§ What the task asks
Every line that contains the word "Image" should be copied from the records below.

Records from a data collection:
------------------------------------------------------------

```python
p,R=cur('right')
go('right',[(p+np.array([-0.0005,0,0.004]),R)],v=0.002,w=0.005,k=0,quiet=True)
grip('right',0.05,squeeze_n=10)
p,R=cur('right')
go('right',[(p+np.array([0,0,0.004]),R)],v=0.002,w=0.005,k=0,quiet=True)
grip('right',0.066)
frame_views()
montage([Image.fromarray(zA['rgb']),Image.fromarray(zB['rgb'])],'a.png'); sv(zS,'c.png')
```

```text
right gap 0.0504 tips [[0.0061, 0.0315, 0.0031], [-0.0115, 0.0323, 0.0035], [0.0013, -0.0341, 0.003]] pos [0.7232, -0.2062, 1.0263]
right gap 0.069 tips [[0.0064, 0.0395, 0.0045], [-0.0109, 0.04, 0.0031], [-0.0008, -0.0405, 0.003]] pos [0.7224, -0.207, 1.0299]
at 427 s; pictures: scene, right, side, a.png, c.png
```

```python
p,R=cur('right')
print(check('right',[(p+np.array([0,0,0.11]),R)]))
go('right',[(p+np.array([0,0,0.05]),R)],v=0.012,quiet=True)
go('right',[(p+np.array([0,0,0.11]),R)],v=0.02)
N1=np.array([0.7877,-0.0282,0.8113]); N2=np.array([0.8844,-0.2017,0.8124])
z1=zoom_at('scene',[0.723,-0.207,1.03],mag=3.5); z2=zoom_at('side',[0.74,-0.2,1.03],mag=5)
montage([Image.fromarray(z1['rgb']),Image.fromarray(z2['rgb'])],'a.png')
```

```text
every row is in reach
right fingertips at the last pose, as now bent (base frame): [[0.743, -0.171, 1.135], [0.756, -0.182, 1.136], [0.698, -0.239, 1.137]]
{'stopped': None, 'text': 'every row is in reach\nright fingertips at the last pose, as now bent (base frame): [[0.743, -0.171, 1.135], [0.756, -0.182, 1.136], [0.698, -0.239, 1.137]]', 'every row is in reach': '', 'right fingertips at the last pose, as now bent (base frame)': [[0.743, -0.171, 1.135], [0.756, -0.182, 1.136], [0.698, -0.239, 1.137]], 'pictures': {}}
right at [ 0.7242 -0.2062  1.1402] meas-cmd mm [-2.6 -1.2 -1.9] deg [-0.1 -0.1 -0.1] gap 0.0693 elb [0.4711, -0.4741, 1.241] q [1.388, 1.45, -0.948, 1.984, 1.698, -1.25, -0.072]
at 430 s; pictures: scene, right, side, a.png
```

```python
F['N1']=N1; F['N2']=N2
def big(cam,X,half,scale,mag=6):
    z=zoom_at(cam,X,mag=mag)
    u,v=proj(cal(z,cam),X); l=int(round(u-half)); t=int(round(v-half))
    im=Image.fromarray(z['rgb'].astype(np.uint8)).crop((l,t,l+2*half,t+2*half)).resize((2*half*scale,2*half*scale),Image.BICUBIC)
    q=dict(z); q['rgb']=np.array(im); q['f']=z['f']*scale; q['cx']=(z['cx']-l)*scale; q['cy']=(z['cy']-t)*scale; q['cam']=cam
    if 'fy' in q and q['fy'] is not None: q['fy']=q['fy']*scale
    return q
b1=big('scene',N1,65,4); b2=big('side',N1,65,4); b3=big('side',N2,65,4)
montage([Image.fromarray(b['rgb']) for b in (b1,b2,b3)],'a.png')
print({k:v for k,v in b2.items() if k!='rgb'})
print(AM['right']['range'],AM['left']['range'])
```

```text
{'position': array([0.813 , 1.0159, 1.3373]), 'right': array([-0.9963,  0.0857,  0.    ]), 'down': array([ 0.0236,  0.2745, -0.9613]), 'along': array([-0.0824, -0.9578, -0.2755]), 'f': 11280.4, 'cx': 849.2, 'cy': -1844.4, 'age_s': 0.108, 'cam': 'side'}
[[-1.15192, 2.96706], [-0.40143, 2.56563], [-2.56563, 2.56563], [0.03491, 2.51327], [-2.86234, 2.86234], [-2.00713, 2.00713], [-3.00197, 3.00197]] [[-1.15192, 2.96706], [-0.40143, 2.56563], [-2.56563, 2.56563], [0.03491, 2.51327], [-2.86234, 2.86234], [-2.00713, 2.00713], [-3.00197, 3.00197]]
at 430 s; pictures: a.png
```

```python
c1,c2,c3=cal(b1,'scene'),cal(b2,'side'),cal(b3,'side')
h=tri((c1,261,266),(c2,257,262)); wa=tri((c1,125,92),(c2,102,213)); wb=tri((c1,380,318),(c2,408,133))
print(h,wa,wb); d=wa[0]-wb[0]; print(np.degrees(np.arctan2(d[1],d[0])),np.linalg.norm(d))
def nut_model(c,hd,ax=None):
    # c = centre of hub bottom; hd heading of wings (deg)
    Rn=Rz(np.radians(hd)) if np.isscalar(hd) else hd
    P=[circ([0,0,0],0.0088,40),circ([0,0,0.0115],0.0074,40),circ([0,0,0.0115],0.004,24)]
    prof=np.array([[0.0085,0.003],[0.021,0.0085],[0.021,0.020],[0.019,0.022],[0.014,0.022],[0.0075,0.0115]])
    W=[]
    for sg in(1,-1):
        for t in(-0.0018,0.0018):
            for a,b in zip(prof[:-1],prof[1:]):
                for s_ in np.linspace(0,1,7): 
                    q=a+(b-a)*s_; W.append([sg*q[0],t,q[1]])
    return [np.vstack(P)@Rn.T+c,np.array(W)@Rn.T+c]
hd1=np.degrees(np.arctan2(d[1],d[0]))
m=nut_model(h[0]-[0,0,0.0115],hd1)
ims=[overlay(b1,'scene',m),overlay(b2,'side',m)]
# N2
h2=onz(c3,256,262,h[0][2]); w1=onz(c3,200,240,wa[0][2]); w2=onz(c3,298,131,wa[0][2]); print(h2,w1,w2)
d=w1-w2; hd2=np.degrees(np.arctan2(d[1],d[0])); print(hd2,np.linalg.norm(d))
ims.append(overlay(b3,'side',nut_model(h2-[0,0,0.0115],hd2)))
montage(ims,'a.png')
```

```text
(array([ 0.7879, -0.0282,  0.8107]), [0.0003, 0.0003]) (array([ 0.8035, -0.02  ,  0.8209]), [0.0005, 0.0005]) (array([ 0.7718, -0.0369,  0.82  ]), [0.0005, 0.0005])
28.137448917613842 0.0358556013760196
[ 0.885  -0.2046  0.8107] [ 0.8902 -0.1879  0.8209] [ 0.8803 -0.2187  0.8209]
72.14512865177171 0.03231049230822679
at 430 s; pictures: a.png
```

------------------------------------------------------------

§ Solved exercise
montage([Image.fromarray(zA['rgb']),Image.fromarray(zB['rgb'])],'a.png'); sv(zS,'c.png')
montage([Image.fromarray(z1['rgb']),Image.fromarray(z2['rgb'])],'a.png')
    im=Image.fromarray(z['rgb'].astype(np.uint8)).crop((l,t,l+2*half,t+2*half)).resize((2*half*scale,2*half*scale),Image.BICUBIC)
montage([Image.fromarray(b['rgb']) for b in (b1,b2,b3)],'a.png')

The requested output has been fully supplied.